Go (Unoptimized -- Theta(n^2)):
package main
import "fmt"
// containsDuplicate checks for duplicates using nested loops
// Time: Theta(n^2) -- compares every pair
func containsDuplicateSlow(arr []int) bool {
for i := 0; i < len(arr); i++ {
for j := i + 1; j < len(arr); j++ {
if arr[i] == arr[j] {
return true
}
}
}
return false
}
func main() {
data := []int{1, 5, 3, 9, 7, 5, 2}
fmt.Println("Has duplicate:", containsDuplicateSlow(data))
}
Go (Optimized -- Theta(n)):
package main
import "fmt"
// containsDuplicate uses a hash set for O(1) lookups
// Time: Theta(n) -- single pass, hash set operations are Theta(1) amortized
// Space: Theta(n) -- hash set stores up to n elements
func containsDuplicate(arr []int) bool {
seen := make(map[int]bool)
for _, v := range arr {
if seen[v] {
return true
}
seen[v] = true
}
return false
}
func main() {
data := []int{1, 5, 3, 9, 7, 5, 2}
fmt.Println("Has duplicate:", containsDuplicate(data))
}
Java (Unoptimized -- Theta(n^2)):
public class Exercise1 {
// Theta(n^2) -- nested loops
public static boolean containsDuplicateSlow(int[] arr) {
for (int i = 0; i < arr.length; i++) {
for (int j = i + 1; j < arr.length; j++) {
if (arr[i] == arr[j]) return true;
}
}
return false;
}
}
Java (Optimized -- Theta(n)):
import java.util.HashSet;
import java.util.Set;
public class Exercise1Opt {
// Theta(n) -- hash set for O(1) lookups
public static boolean containsDuplicate(int[] arr) {
Set<Integer> seen = new HashSet<>();
for (int v : arr) {
if (!seen.add(v)) return true;
}
return false;
}
}
Python (Unoptimized -- Theta(n^2)):
def contains_duplicate_slow(arr: list[int]) -> bool:
"""Theta(n^2) -- nested loops."""
for i in range(len(arr)):
for j in range(i + 1, len(arr)):
if arr[i] == arr[j]:
return True
return False
Python (Optimized -- Theta(n)):
def contains_duplicate(arr: list[int]) -> bool:
"""Theta(n) -- hash set."""
return len(arr) != len(set(arr))
Analysis: Theta(n^2) -> Theta(n). Trade-off: Theta(n) extra space.

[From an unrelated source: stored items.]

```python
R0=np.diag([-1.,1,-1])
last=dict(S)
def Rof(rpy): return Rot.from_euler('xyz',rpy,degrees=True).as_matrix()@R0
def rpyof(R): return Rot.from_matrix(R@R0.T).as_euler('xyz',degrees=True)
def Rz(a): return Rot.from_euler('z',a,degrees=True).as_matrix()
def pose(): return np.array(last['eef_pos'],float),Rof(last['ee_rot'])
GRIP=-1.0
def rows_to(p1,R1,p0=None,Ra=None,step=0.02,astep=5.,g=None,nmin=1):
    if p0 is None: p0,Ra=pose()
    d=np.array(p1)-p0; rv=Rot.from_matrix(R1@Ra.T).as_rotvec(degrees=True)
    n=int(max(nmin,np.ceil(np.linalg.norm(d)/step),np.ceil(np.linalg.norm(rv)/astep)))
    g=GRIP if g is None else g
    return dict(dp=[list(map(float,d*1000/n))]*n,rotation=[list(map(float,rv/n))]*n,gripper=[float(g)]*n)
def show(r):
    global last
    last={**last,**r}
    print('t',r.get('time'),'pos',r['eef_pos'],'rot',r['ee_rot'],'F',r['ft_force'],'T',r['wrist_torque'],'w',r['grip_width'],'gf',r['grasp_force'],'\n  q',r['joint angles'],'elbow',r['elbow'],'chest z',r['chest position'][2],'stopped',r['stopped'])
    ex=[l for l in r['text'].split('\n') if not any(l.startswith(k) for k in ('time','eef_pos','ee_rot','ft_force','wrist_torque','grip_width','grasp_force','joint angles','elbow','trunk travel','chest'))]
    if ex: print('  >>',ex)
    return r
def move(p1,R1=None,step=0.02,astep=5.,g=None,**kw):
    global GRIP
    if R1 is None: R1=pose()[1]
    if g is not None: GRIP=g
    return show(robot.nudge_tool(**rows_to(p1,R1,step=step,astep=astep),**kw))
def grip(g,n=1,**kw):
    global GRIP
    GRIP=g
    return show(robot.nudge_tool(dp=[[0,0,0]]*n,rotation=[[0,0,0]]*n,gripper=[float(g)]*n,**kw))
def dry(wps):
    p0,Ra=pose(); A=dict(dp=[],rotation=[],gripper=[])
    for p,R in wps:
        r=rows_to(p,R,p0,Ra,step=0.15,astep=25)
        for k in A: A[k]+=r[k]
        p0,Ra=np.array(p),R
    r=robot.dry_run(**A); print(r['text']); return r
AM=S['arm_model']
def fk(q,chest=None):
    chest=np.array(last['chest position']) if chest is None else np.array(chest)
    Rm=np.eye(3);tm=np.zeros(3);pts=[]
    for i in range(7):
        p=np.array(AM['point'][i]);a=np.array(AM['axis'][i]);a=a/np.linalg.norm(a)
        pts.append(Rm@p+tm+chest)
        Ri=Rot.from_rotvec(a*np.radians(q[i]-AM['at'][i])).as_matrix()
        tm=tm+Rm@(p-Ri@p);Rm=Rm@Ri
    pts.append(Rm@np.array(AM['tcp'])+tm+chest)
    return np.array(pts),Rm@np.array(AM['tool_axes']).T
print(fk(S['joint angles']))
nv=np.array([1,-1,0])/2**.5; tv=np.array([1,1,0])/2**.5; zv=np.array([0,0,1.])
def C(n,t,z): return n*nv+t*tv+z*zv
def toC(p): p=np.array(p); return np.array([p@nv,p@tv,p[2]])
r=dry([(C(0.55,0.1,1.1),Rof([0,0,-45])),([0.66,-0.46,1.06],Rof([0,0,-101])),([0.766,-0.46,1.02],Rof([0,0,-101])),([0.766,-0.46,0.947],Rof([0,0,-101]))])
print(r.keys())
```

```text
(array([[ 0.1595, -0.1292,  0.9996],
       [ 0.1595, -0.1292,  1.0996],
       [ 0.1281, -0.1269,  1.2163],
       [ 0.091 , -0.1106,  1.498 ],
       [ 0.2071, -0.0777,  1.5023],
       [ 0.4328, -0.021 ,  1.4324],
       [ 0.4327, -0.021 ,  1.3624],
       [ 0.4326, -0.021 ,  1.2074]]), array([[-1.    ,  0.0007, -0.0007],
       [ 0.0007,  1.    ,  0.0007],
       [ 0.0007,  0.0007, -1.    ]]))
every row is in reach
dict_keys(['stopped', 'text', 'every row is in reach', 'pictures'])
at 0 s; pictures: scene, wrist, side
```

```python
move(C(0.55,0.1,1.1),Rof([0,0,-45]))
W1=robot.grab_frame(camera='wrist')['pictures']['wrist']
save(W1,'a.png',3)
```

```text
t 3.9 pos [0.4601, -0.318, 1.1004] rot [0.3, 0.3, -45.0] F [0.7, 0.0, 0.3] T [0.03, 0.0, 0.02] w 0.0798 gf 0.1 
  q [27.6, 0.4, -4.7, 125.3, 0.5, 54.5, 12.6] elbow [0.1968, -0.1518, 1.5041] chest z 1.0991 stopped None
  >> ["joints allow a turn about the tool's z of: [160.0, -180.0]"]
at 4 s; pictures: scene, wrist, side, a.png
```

Exercise 2: Reduce Theta(n^2) to Theta(n log n)¶
Problem: Find the closest pair of numbers in an array. Naive: compare all pairs Theta(n^2). Optimized: sort first, then check adjacent elements.
Go (Unoptimized -- Theta(n^2)):
package main
import (
"fmt"
"math"
)
func closestPairSlow(arr []int) (int, int, int) {
minDiff := math.MaxInt64
a, b := 0, 0
for i := 0; i < len(arr); i++ {
for j := i + 1; j < len(arr); j++ {
diff := arr[i] - arr[j]
if diff < 0 {
diff = -diff
}
if diff < minDiff {
minDiff = diff
a, b = arr[i], arr[j]
}
}
}
return a, b, minDiff
}
func main() {
data := []int{23, 5, 17, 42, 9, 31, 8}
a, b, diff := closestPairSlow(data)
fmt.Printf("Closest pair: %d and %d (diff=%d)\n", a, b, diff)
}
Go (Optimized -- Theta(n log n)):
package main
import (
"fmt"
"math"
"sort"
)
// closestPair sorts first then checks adjacent elements
// Time: Theta(n log n) -- dominated by the sort
// Space: Theta(1) extra (in-place sort) or Theta(n) depending on sort impl
func closestPair(arr []int) (int, int, int) {
sorted := make([]int, len(arr))
copy(sorted, arr)
sort.Ints(sorted)
minDiff := math.MaxInt64
a, b := 0, 0
for i := 1; i < len(sorted); i++ {
diff := sorted[i] - sorted[i-1]
if diff < minDiff {
minDiff = diff
a, b = sorted[i-1], sorted[i]
}
}
return a, b, minDiff
}
func main() {
data := []int{23, 5, 17, 42, 9, 31, 8}
a, b, diff := closestPair(data)
fmt.Printf("Closest pair: %d and %d (diff=%d)\n", a, b, diff)
}
Java (Optimized -- Theta(n log n)):
import java.util.Arrays;
public class Exercise2 {
public static void closestPair(int[] arr) {
int[] sorted = arr.clone();
Arrays.sort(sorted); // Theta(n log n)
int minDiff = Integer.MAX_VALUE;
int a = 0, b = 0;
for (int i = 1; i < sorted.length; i++) {
int diff = sorted[i] - sorted[i - 1];
if (diff < minDiff) {
minDiff = diff;
a = sorted[i - 1];
b = sorted[i];
}
}
System.out.printf("Closest pair: %d and %d (diff=%d)%n", a, b, minDiff);
}
public static void main(String[] args) {
closestPair(new int[]{23, 5, 17, 42, 9, 31, 8});
}
}
Python (Optimized -- Theta(n log n)):
def closest_pair(arr: list[int]) -> tuple[int, int, int]:
"""Theta(n log n) -- sort then scan adjacent."""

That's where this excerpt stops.